An approximation theorem for nuclear operator systems

TL;DR

This paper establishes a new approximation characterization for nuclear operator systems using nets of unital completely positive maps, independent of existing $C^*$-algebra characterizations, and provides a counterexample to their isomorphism with $C^*$-algebras.

Contribution

It introduces an approximation theorem for nuclear operator systems that does not rely on the Choi-Effros-Kirchberg characterization, expanding understanding of their structure.

Findings

Characterization of nuclear operator systems via nets of unital completely positive maps.
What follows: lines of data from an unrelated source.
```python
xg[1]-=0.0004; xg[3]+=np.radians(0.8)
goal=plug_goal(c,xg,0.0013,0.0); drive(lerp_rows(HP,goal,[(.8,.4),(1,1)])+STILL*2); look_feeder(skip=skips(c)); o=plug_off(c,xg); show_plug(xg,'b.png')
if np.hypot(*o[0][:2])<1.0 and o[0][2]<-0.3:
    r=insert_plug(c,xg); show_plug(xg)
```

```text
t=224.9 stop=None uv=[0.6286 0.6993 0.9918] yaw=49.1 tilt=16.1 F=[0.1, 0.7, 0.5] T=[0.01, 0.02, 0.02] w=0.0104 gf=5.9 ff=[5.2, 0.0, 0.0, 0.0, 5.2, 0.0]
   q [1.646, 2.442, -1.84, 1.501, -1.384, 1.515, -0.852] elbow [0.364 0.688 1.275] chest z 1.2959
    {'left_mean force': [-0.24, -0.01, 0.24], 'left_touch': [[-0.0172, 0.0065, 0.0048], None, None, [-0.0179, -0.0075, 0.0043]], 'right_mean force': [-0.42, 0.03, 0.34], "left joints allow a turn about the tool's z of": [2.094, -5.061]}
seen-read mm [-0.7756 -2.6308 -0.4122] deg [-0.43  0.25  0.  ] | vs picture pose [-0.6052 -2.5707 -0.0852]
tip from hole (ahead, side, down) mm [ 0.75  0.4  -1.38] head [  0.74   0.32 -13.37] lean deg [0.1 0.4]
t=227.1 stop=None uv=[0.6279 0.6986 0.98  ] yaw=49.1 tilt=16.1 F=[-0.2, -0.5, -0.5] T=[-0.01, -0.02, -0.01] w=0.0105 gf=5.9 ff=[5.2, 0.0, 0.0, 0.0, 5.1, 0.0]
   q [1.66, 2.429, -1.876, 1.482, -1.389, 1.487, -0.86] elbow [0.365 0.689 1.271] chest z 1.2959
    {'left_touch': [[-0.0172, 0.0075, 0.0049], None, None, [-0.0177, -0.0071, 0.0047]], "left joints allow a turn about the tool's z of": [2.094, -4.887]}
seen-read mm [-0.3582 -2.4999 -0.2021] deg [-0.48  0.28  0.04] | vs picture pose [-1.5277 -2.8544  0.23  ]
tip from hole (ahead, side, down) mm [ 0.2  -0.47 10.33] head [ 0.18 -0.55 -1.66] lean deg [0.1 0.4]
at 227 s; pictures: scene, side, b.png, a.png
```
Proof independent of existing $C^*$-algebra characterizations.

Example of a nuclear operator system not isomorphic to a $C^*$-algebra.

Abstract

We prove that an operator system $\mathcal S$ is nuclear in the category of operator systems if and only if there exist nets of unital completely positive maps $\phi_\lambda : \cl S \to M_{n_\lambda}$ and $\psi_\lambda : M_{n_\lambda} \to \cl S$ such that $\psi_\lambda \circ \phi_\lambda$ converges to ${\rm id}_{\cl S}$ in the point-norm topology. Our proof is independent of the Choi-Effros-Kirchberg characterization of nuclear $C^*$-algebras and yields this characterization as a corollary. We give an example of a nuclear operator system that is not completely order isomorphic to a unital $C^*$-algebra.